A1044
Title: Flexible hazards and cure models for dynamic prediction based on longitudinal biomarker measurements
Authors: Xuelin Huang - University of Texas MD Anderson Cancer Center (United States) [presenting]
Can Xie - University of Texas MD Anderson Cancer Center (United States)
Ruosha Li - The University of Texas Health Science Center at Houston (United States)
Nicholas Short - University of Texas MD Anderson Cancer Center (United States)
Christopher Flowers - The University of Texas MD Anderson Cancer Center (United States)

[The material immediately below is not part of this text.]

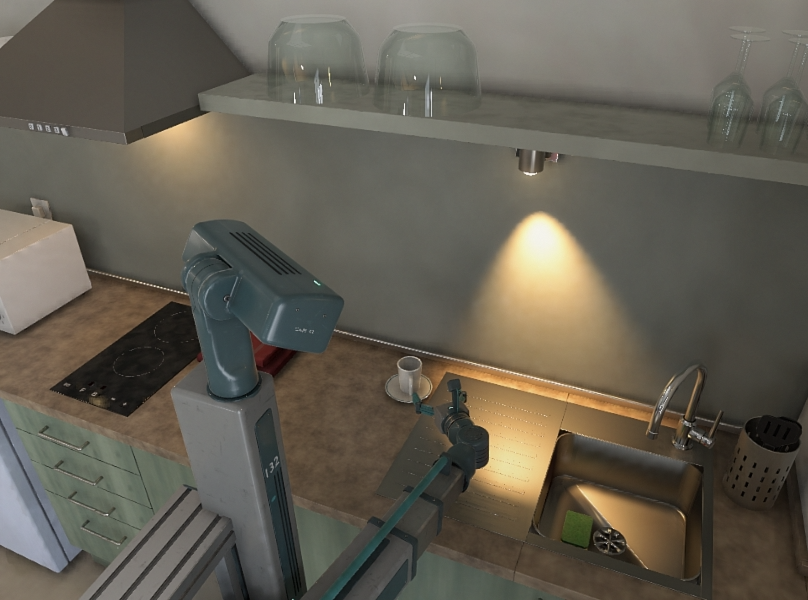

Abstract: To optimize personalized treatment strategies, treat patients efficiently, and extend their survival times, it is critical to accurately predict patients' prognoses at all stages, from disease diagnosis to follow-up visits. The longitudinal biomarker measurements during these visits are essential for this prediction purpose. Patients' ultimate concerns are cure and survival. However, in many situations, there is no clear biomarker indicator for cure. A comprehensive joint model of longitudinal and survival data is proposed, incorporating proportions of potentially cured patients. Formulas are provided for predicting an individual's probabilities of future cure and survival at any time point based on their current biomarker history. The survival distributions in the model are specified through flexible hazard functions with the proportional hazards as a special case, allowing other patterns such as crossing hazard and survival functions. Simulations show that, with these comprehensive and flexible properties, the proposed model outperforms commonly used models in terms of predictive performance, measured by the time-dependent area under the curve (AUC) of the receiver operating characteristic and the Brier score. The use and advantages of the proposed model are illustrated by its application to a study of patients with chronic myeloid leukemia.